Jakarta – Penyebararan paham radikal intoleran yang berujung aksi terorisme di Indonesia tak hanya menyasar kepada masyarakat yang kekurangan ekonomi. Namn penyebaran paham kekerasan ini bisa menyasar seluruh kalangan, tak terkecuali individu yang berpendidikan tinggi. Hal ini bisa terjadi, karena akar masalah munculnya radikal terorisme adalah pemahaman ideologi yang salah. Oleh karena itu, perlu adanya literasi perdamaian dan wawasan kebangsaan untuk masyarakat demi menguatkan keberagaman.
Sebagai wujud nyata sinergisitas Badan Nasional Penanggulangan Terorisne (BNPT) dengan Kementerian/Lembaga, Perusahaan Badan Usaha Milik Negara (BUMN), dan Civitas Akademika dalam penanggulangan terorisme di Indonesia, Kepala BNPT Komjen Pol. Dr. Boy Rafli Amar M.H., bersama Holding Perkebunan Nusantara (PTPN III) dan Universitas Sumatera Utara, menggelar Penandatangan Kerja Sama (PKS) pada Selasa (15/6/2021) di Jakarta. Acara ini diikuti oleh 1.300 peserta yang terdiri dari PTPN III dan USU melalui aplikasi zoom meeting.
Penandatangan Perjanjian Kerja Sama ini dihadiri oleh Pejabat Eselon I dan II di lingkungan BNPT, serta dihadiri oleh penyelenggara acara yakni Direktur Utama III (persero) Mohammad Abdul Ghani serta jajaran, dan Rektor Universitas Sumatera Utara (USU) Dr. Muryanto Amin. Perjanjian Kerjasama ini merupakan tindak lanjut atas pertemuan pembahasan Nota Kesepahaman Badan Nasional Penanggulangan Terorisme (BNPT) dengan Kementerian BUMN, pada 28 April 2021 silam.
Perjanjian Kerja Sama dilakukan secara seremonial dengan penandatanganan dari kedua belah pihak. Usai seremonial, Boy Rafli Amar menyampaikan bahwa terorisme merupakan kejahatan kemanusiaan yang berpengaruh terhadap stabilitas nasional. Dampak yang ditimbulkan dari tindak pidana terorisme mengakibatkan kerugian yang besar terhadap negara, dan trauma bagi masyarakat.
“Untuk mencegah meningkatkan aksi maupun korban terorisme di tanah air, negara bertanggung jawab untuk menjaga keselamatan masyarakat, inilah yang BNPT lakukan guna menjalankan amanat tersebut. Oleh karena itu, saya berharap dengan perjanjian kerja bersama-sama kita dapat menangkal paham radikalisme dan intoleran dari akarnya,” ungkap Kepala BNPT.

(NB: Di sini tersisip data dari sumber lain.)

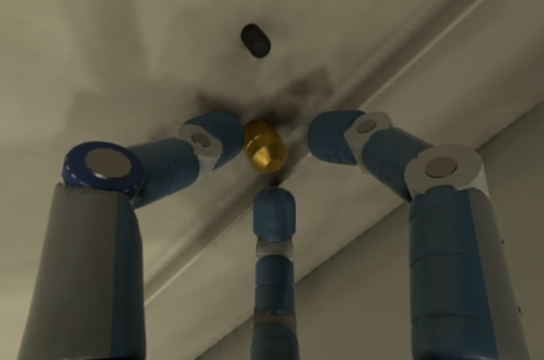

Boy juga menambahkan, cepatnya perkembangan informasi teknologi secara global yang dapat mengubah dunia juga menjadi tantangan bagi kita semua, karena saat ini, para kelompok radikal kerap menjadikan teknologi terutama media sosial untuk menyebarkan ujaran kebencian dan pemahaman ideologi yang tidak sesuai dengan Pancasila. Untuk itu, BNPT bersama seluruh stakeholder akan terus bekerja menanggulangi ancaman terorisme di Indonesia dengan menguatkan wawasan kebangsaan untuk seluruh kalangan.

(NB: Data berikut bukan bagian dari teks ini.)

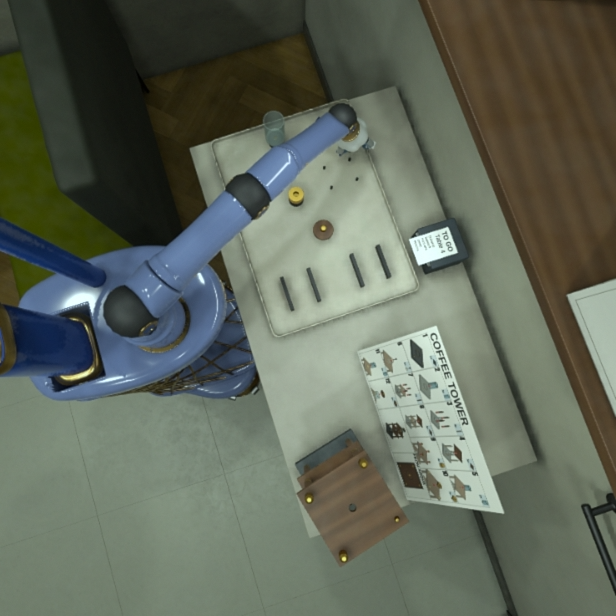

Direktur Utama III (persero) Mohammad Abdul Ghani juga menyampaikan pencegahan paham radikalisme di lingkungan BUMN merupakan sebuah tanggung jawab terhadap negara. Terlebih, PTPN memiliki 127.000 karyawan yang tersebar di seluruh Indonesia, yang artinya memiliki banyak keberagaman budaya, sosial, maupun agama yang harus tetap disatukan dengan nilai-nilai kebangsaan.
“Agar tidak menimbulkan paham yang bertentangan dengan ideologi negara, kami menyadari pentingnya nilai keberagaman dan toleransi. Kecanggihan teknologi yang tidak terbatas juga bisa menjadi ancaman untuk kita yang tidak pandai memilah informasi. Untuk kami mengajukan PKS dengan BNPT guna meningkatkan solidaritas internal dan menguatkan wawasan kebangsaan,” tutur Abdul Ghani.

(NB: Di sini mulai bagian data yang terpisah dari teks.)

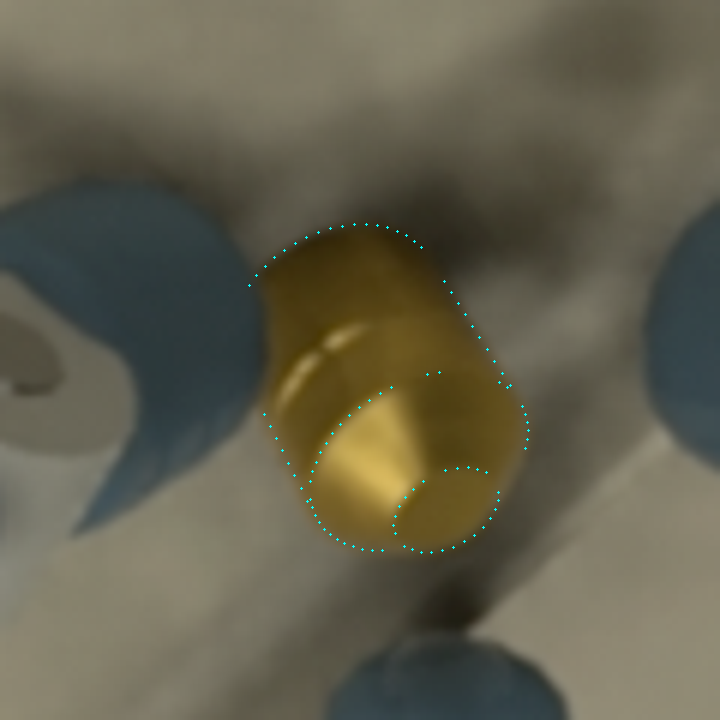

Usai penandatanganan Perjanjian Kerja Sama (PKS), acara dilanjutkan dengan dialog “Moderasi Beragama untuk Menangkal Terorisme dan Terorisme”. Kepala BNPT periode 2016-2020 sekaligus Komisaris Utama PT. Taspen (persero) Komjen Pol. (purn) Drs. Suhardi Alius;, serta 2 narasumber lainnya Mayjen TNI Hendri Paruhuman Lubis ( Deputi I BNPT), dan Dr. Muryanto Amin, S.Sos, (Rektor USU).
Perjanjian Kerja Sama (PKS) ini diharapkan menjadi jadi landasan kerjasama dalam pelatihan karakter wawasan kebangsaan dengan PTPN serta kerjasama dalam bidang pendidikan perguruan tinggi. Adapun ruang lingkup dari Nota Kesepahaman ini adalah pertukaran data dan/atau informasi karyawan, pendampinginan penyusunan pedoman internal dalam rangka pencegahan terorisme, penyelenggaraan pendidikan dan /atau pelatihan, sosialisasi pencegahan paham radikal intoleran, screening pegawai dan/atau calon pegawai baru, kegiatan lain yang disepakati oleh para pihak.